Comparison and Evaluation of Support Vector Machine and Gene Programming in River Suspended Sediment Estimation (Case Study: Kashkan River)
1. International journal of Horticulture, Agriculture and Food science(IJHAF) Vol-4, Issue-2, Mar-Apr, 2020
https://dx.doi.org/10.22161/ijhaf.4.2.5 ISSN: 2456-8635
www.aipublications.com Page | 53
Comparison and Evaluation of Support Vector
Machine and Gene Programming in River
Suspended Sediment Estimation (Case Study:
Kashkan River)
Hamidreza Bababali1*
, Reza Dehghani2
1
Assistant Professor of Civil Engineering, Islamic Azad University, Khorramabad, Iran
2
Ph.D. Student of Water Structure, Faculty of Agric., University of Lorestan, Khorramabad, Iran
Abstract— Simulation and evaluation of sediment are important issues in water resources management.
Common methods for measuring sediment concentration are generally time consuming and costly and
sometimes does not have enough accuracy. In this research, we have tried to evaluate sediment amounts, using
Support Vector Machine (SVM), for Kashkanriver, Iran, and compare it with common Gene-Expression
Programming. The parameter of flow discharge for input in different time lags and the parameter of sediment
for output dhuring contour time (1998-2018) considered.

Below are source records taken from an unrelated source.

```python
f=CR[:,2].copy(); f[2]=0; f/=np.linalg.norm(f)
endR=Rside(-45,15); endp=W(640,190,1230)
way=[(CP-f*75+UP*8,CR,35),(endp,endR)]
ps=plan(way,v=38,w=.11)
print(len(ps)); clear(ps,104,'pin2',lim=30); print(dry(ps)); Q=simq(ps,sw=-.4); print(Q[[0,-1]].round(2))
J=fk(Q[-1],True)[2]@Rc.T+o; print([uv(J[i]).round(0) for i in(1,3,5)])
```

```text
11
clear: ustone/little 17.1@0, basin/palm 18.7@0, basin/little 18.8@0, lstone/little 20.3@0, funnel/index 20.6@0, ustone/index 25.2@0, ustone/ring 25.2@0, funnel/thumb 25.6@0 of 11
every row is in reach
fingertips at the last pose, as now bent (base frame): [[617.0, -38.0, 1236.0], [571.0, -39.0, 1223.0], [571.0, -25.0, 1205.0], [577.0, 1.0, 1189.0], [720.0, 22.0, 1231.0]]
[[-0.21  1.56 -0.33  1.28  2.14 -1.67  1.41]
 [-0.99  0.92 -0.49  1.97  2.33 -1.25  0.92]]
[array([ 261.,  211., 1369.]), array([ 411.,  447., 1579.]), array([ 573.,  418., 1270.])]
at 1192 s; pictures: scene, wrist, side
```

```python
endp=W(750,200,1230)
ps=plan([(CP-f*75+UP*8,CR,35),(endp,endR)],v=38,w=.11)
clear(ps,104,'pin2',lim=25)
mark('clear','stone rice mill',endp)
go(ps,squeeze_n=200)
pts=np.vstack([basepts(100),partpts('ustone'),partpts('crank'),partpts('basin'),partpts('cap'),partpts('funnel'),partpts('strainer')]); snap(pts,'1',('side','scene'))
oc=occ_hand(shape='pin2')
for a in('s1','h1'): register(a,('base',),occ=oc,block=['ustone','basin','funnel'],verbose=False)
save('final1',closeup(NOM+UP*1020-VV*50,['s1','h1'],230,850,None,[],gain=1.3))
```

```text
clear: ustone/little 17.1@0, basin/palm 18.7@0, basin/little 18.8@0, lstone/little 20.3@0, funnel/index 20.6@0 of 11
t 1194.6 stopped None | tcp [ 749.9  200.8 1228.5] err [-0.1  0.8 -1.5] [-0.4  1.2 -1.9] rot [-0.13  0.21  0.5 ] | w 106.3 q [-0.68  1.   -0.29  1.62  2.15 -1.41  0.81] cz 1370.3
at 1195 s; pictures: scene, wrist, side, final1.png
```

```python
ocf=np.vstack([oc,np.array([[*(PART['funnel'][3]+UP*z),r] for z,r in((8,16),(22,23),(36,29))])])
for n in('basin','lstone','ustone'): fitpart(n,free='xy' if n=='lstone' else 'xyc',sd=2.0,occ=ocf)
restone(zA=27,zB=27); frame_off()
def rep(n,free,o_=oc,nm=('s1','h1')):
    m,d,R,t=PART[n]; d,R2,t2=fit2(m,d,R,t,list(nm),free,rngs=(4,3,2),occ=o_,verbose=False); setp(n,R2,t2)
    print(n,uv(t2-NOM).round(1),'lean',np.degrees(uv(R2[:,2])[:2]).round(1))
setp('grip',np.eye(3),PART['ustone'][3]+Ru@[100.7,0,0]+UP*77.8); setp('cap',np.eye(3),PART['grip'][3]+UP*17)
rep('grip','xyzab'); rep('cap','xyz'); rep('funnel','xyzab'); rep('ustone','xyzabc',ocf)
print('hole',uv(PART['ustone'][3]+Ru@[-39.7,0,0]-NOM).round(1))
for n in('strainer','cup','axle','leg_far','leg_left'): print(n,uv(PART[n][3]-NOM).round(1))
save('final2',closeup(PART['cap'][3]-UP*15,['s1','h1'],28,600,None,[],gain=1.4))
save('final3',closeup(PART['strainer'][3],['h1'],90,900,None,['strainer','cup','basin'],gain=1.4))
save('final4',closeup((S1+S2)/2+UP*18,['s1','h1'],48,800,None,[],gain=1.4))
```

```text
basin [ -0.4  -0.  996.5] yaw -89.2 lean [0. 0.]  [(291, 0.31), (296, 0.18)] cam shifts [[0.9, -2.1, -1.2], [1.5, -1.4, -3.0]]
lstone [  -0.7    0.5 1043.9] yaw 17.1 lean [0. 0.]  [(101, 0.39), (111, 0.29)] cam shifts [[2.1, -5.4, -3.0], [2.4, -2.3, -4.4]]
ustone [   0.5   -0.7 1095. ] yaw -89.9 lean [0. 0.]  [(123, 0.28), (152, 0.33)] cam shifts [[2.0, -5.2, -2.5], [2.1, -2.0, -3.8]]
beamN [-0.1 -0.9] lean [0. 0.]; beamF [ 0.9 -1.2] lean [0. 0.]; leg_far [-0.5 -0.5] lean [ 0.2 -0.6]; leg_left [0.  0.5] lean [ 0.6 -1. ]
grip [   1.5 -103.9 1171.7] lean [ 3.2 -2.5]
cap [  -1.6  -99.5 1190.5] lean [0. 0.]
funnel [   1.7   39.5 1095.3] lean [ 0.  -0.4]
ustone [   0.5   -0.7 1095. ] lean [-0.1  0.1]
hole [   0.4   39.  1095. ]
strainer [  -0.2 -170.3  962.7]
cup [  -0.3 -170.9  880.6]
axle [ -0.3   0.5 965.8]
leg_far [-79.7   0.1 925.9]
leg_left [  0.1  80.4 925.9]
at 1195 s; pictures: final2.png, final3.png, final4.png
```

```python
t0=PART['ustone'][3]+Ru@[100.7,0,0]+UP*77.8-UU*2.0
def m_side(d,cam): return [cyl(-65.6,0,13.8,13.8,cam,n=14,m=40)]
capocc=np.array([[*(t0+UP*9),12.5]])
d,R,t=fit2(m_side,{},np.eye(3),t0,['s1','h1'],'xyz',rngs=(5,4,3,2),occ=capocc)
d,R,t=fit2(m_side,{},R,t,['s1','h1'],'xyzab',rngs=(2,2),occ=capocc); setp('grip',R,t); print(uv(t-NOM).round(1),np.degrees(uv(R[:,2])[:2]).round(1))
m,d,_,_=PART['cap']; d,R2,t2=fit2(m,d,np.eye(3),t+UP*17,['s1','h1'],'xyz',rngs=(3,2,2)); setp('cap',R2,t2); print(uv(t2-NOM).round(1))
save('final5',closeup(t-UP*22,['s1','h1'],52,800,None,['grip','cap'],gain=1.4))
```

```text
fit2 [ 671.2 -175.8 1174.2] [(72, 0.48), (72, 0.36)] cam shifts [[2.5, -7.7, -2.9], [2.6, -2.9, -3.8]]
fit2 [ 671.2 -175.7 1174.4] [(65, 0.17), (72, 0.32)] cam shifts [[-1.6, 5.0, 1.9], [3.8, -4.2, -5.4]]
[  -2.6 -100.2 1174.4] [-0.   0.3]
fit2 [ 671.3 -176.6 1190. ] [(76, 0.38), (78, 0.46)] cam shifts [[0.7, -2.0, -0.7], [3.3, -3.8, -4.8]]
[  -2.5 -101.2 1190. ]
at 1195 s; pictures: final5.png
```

Criteria of correlation coefficient, root mean square
error, mean absolute error and Nash Sutcliff coefficient were used to evaluate and compare the performance of
models. The results showed that two models estimate sediment discharge with acceptable accuracy, but in terms
of accuracy, the support vector machine model had the highest correlation coefficient (0.994), minimum root
mean square error (0.001ton/day) , mean absolute error(0.001 ton/day) and the Nash Sutcliff (0.988) hence was
chosen the prior in the verification stage. Finally, the results showed that the support vector machine has great
capability in estimating minimum and maximum sediment discharge values.
Keywords— Suspended Sediment, Kashkan, Support Vector Machine, Gene Expression Programing.
I. INTRODUCTION
Historically, there have been a number of attempts to
estimate the sediment yield using modeling that can be
broken down into different groups (White, 2005). The
deterministic models can be grouped as either empirical or
conceptual. These models generally need long data records
and take into account the hydrodynamics of each mode of
transport. The deterministic and stochastic models are based
on the physical processes of the sediment yield, and there are
some of these models in the literature (Singh et al., 1998;
Yang, 1996; Cohn et al., 1992; Forman et al., 2000) for
sediment discharge estimation. The application of the
physics-based process computer software programs
necessitates detailed spatial and temporal environmental data
that is not often available. In practice, the most commonly
used model is the rating curve model, which is based on the
relationship between the flow Q and the sediment S. The
amount of sediment yield in a river is measured as sediment
load (S), which depends upon the sediment concentration and
the river discharge (Q). Accurate estimation of the sediment
yield is rather difficult because of the temporal variation of
both the sediment concentration and the river discharge.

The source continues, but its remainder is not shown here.